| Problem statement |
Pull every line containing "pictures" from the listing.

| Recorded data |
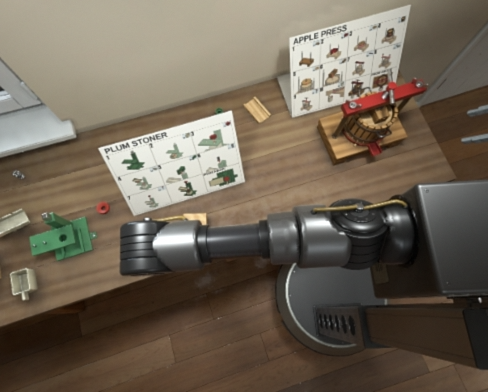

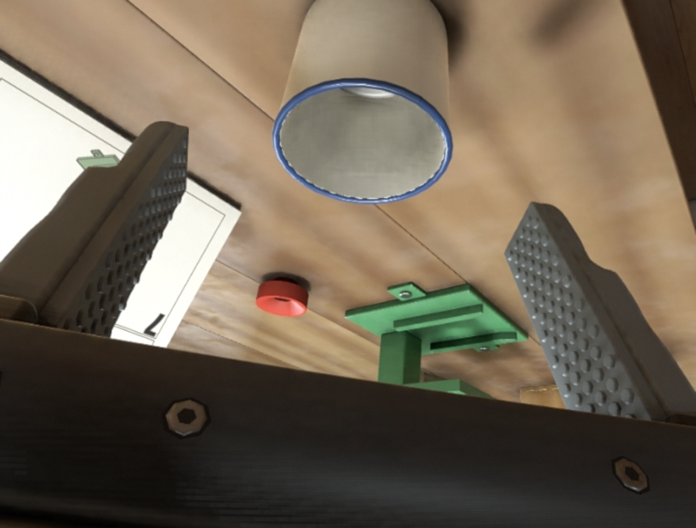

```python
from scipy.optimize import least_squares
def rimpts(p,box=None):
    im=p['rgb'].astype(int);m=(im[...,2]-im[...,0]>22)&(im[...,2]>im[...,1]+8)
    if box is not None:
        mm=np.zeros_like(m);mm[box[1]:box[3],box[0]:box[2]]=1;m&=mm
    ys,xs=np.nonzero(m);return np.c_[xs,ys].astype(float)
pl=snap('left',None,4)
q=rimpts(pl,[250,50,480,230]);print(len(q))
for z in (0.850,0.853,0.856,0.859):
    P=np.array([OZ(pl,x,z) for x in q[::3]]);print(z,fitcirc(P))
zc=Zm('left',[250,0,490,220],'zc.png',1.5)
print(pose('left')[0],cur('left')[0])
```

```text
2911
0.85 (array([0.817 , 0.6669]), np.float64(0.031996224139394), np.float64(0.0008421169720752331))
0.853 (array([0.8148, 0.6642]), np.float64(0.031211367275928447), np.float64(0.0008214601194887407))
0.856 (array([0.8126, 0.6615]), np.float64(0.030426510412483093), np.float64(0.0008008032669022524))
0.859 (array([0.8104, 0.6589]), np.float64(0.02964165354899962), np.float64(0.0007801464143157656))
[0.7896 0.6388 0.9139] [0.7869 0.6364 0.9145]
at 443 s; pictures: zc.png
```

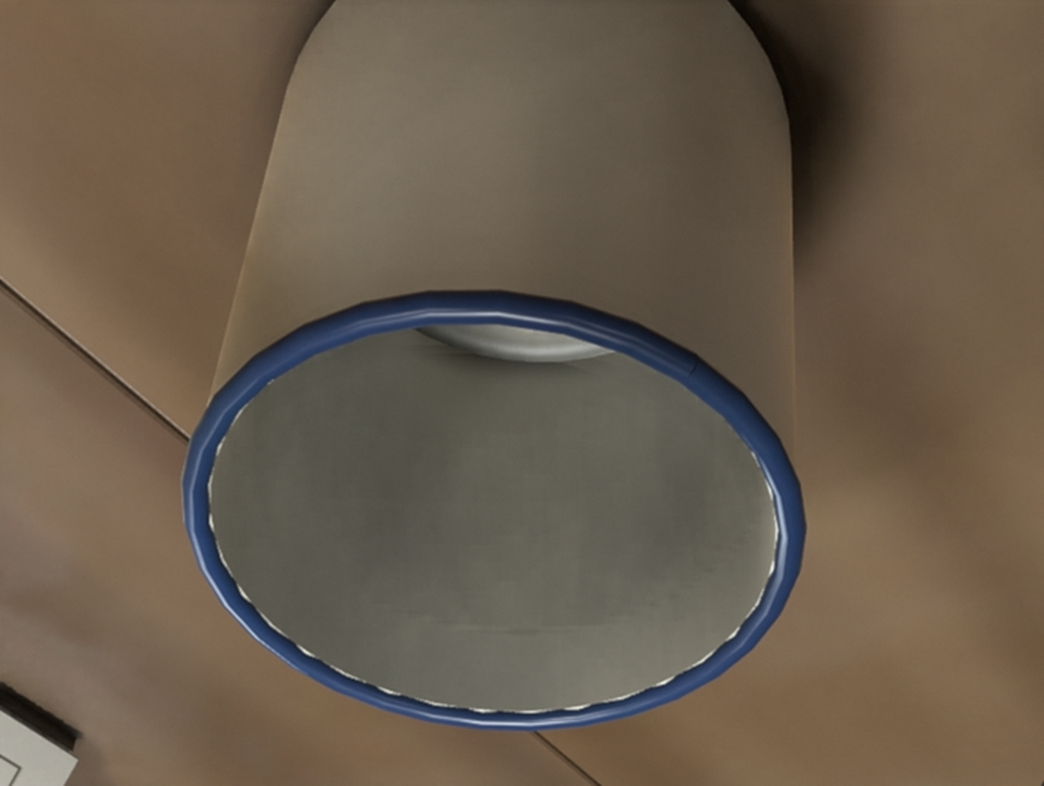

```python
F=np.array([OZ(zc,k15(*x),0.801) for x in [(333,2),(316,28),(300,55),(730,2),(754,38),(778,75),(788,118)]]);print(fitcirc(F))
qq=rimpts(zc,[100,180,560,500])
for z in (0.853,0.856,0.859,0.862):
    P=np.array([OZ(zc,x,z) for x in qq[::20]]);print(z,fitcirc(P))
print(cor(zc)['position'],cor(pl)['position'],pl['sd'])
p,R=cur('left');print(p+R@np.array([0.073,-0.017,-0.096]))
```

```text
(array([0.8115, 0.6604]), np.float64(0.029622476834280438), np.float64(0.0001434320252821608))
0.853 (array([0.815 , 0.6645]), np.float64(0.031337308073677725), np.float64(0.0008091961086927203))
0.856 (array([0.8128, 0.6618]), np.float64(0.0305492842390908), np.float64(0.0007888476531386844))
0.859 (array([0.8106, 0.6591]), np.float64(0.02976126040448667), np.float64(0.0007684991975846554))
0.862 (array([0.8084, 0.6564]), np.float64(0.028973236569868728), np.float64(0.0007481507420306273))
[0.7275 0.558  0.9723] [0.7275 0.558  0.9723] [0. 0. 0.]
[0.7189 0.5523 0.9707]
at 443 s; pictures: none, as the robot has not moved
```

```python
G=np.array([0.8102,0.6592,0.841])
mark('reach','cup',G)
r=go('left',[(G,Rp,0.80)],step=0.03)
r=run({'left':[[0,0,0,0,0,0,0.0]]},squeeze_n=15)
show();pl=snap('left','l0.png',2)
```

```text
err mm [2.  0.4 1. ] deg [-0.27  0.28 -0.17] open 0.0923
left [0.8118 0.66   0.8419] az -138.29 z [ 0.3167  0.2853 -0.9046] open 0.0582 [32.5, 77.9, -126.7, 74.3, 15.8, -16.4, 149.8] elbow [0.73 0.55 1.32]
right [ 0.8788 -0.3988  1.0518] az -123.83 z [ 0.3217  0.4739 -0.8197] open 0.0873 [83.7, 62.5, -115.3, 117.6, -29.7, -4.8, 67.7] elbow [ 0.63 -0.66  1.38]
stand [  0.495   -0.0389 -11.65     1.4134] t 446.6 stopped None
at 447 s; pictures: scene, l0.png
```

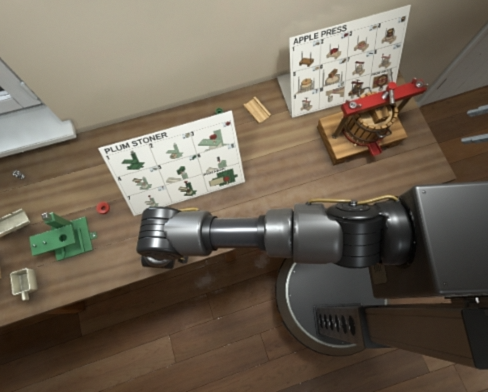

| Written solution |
at 443 s; pictures: zc.png
at 443 s; pictures: none, as the robot has not moved
at 447 s; pictures: scene, l0.png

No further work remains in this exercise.